Democrats propose bill to protect health data used for contact tracing

Senator Richard Blumenthal (D-CT) announces a bipartisan agreement on sanctions against Turkey at a press conference at Capitol Hill in Washington, October 17, 2019.

Erin Scott | Reuters

Five Democrats from both houses of Congress on Thursday introduced a bill that would protect consumers’ health data when they choose to use digital contact search technology that aims to slow the spread of Covid-19, including the technology that Apple and Google are incorporating into their smartphone software.

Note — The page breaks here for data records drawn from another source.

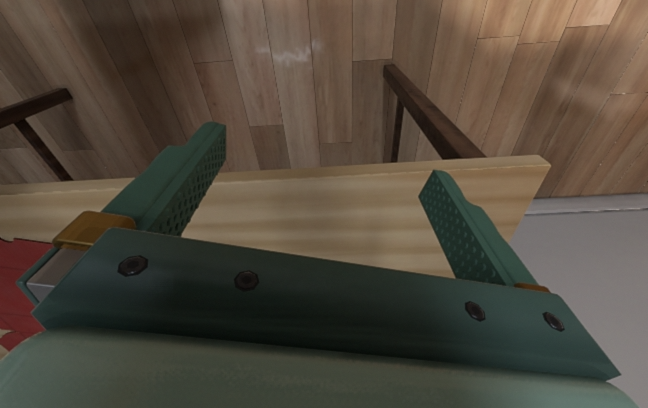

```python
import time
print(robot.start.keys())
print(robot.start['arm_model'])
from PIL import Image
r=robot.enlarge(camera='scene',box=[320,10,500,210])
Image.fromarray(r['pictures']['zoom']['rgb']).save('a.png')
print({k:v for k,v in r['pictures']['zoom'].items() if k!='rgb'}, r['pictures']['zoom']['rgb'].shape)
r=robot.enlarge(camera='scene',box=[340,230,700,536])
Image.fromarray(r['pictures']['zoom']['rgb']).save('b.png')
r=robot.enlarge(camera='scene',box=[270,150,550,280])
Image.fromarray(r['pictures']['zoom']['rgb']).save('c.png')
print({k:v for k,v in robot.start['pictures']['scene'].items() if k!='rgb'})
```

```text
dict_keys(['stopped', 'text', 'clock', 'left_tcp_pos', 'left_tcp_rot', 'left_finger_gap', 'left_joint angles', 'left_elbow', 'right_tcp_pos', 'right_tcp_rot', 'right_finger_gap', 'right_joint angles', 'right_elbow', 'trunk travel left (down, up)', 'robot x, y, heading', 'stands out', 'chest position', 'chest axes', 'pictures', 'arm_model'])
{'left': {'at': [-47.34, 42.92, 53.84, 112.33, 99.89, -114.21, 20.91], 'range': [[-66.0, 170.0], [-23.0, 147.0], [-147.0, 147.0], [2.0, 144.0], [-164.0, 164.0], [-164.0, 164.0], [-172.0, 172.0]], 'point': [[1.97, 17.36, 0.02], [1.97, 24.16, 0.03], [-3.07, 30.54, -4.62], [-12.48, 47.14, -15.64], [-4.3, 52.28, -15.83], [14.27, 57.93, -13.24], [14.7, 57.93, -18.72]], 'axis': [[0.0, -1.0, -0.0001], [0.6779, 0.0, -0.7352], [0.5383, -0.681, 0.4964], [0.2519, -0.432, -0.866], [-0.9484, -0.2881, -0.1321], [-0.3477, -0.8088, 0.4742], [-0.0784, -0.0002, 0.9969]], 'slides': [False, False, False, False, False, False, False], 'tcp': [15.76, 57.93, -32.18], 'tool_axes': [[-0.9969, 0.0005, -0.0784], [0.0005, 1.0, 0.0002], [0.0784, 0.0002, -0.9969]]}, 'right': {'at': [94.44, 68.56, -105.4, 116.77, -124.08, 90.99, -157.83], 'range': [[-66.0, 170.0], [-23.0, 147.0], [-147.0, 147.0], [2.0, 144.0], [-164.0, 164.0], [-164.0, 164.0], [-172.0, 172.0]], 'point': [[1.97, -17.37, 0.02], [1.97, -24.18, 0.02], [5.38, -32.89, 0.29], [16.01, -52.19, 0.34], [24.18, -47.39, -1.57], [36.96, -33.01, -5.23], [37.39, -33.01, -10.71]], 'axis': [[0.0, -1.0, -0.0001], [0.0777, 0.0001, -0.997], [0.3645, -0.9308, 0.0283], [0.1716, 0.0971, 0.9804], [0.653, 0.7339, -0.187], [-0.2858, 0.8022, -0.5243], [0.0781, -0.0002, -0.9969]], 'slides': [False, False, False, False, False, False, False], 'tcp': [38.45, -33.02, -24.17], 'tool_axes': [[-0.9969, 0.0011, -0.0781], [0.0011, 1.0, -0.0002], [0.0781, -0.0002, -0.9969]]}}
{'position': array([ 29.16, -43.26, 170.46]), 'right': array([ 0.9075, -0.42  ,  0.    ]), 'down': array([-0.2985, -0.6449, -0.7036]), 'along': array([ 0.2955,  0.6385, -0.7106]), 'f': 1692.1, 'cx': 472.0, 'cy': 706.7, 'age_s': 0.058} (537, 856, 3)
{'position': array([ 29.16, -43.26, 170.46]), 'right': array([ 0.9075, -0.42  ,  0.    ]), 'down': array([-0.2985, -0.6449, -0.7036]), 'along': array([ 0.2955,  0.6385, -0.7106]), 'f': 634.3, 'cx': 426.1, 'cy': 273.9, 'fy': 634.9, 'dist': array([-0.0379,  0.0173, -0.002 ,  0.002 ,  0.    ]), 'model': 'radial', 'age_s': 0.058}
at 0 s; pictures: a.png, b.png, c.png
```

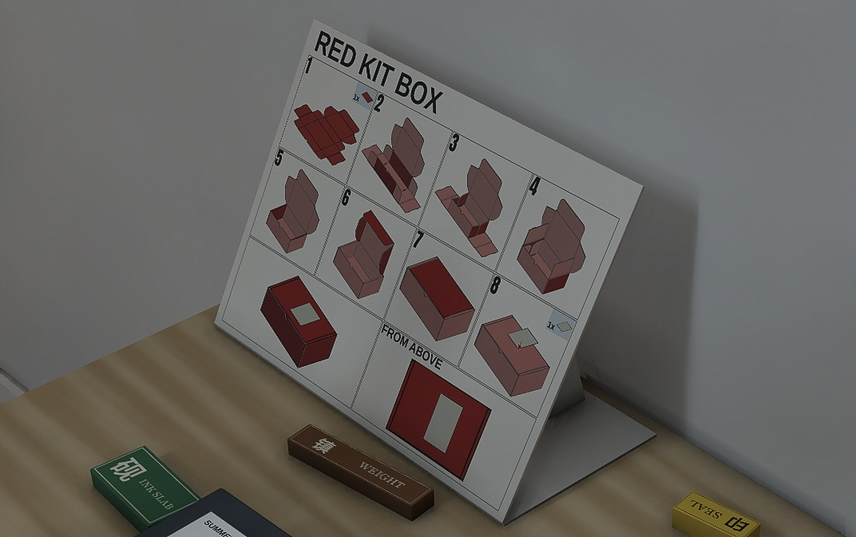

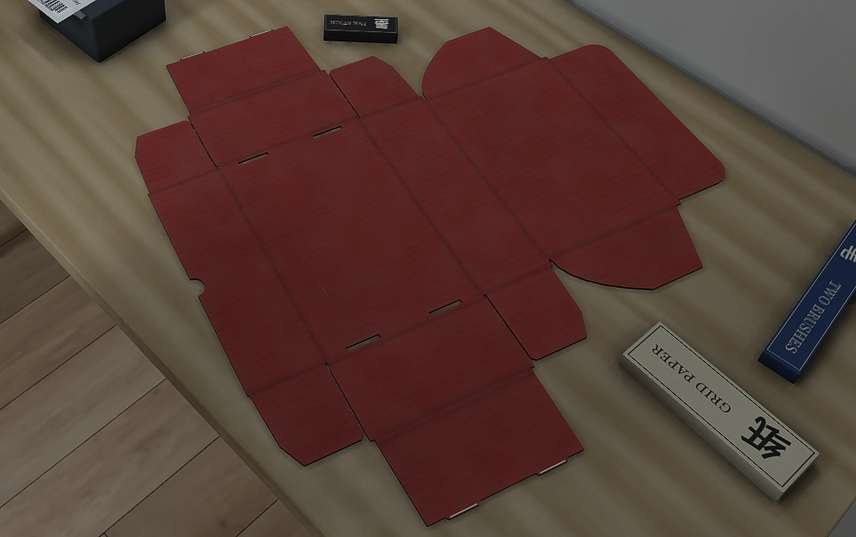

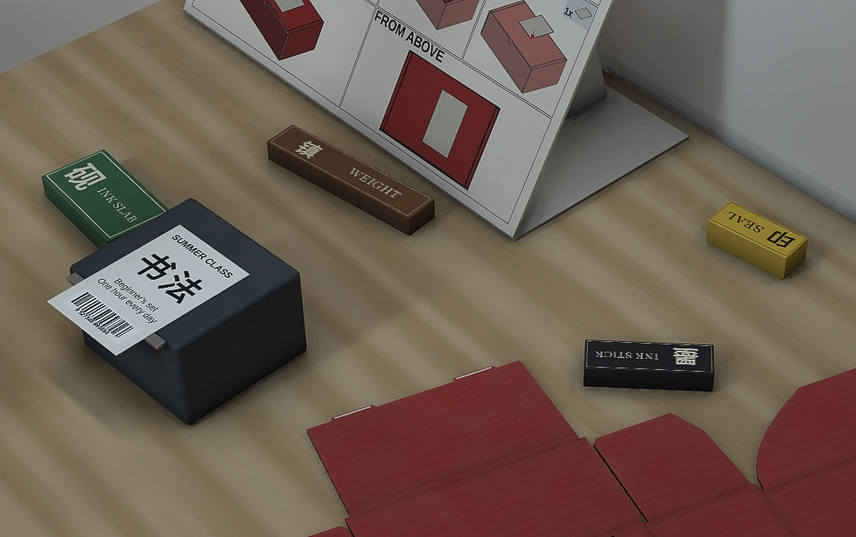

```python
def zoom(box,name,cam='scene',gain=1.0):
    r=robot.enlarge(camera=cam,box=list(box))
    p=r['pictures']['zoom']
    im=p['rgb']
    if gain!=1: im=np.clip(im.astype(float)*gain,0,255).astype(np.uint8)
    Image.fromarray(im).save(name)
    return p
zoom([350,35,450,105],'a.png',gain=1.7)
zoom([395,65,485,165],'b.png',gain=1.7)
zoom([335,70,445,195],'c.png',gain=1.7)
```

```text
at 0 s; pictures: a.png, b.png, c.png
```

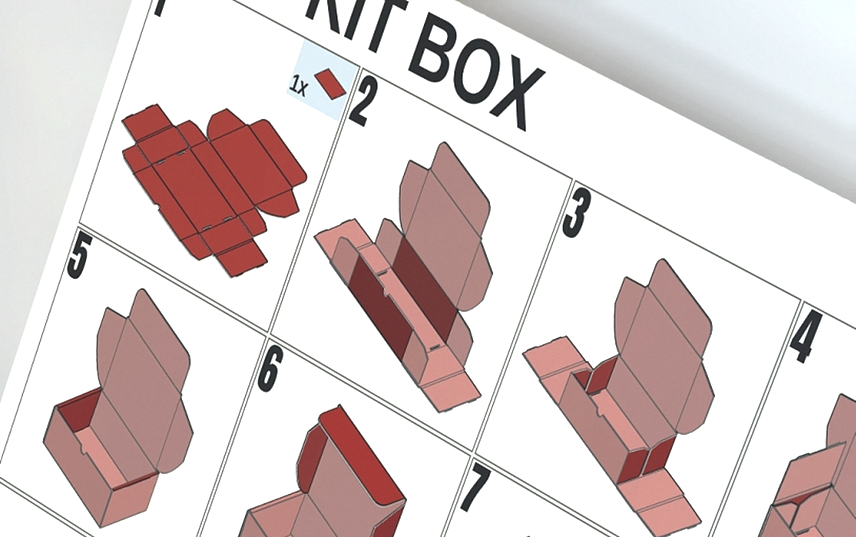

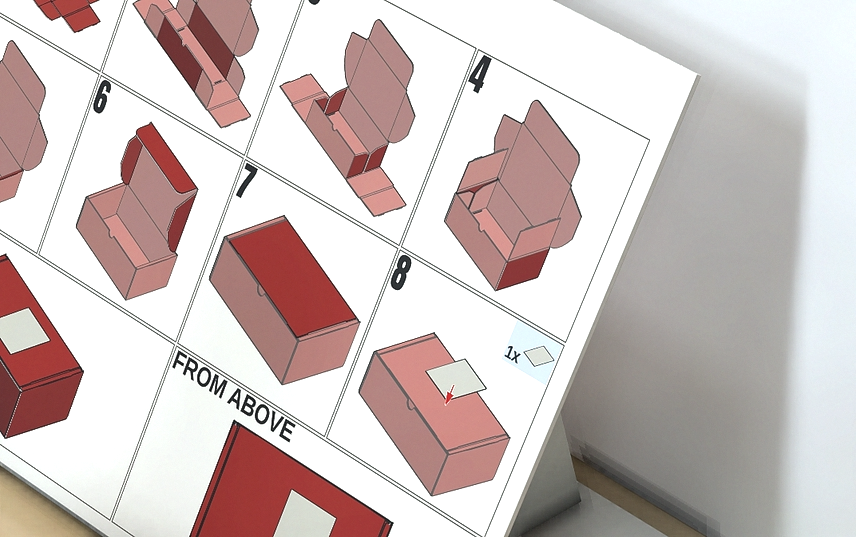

The Public Health Emergency Privacy Act would take several measures to protect the health data collected during a public health crisis. This would require companies that collect data to meet certain security standards and to delete the data after the public health emergency has passed. It would also prohibit that data collected for public health efforts be used by government agencies without a public health objective, or for other purposes such as commercial advertising, employment or insurance.

The bill would also allow Americans to choose whether or not to use digital contact tracking technology that tracks their location to determine if they have been in contact with someone known to be infected with the virus. In particular, this would oblige users to actively consent (opt-in) to their data being collected and would prohibit officials from making participation in contact tracing mandatory in order to vote in elections.

Monitoring of digital contacts and smartphones

Digital contact tracking uses short-range signals between smartphones to track when users are nearby. When a person tests positive for Covid-19, these systems can be used to warn others that they may have been exposed. (Regular contact tracing is a more manual process, involving volunteers who question subjects after being exposed to the virus, and then contact anyone whose subject says they are close.) But there are a wide variety of approaches digital contact search. , some of which do more to protect privacy than others.

The bill includes many privacy protections that Apple and Google insist on as a condition to allow public health agencies to use their software, such as forcing users to accept and restrict the use of the software to health organizations legitimate public.

But the Apple-Google approach is even stricter. Among other things, businesses will not allow the collection and storage of data in a centralized database – instead, applications will send anonymous alerts to people informing them that they may have been exposed. In addition, Apple-Google software allows applications to use only Bluetooth signals, which can be used to measure proximity, but not GPS, which can be used to identify a specific location.

This can make Apple-Google software less useful to public health services than applications that use more invasive approaches, such as an application developed by the State of Utah.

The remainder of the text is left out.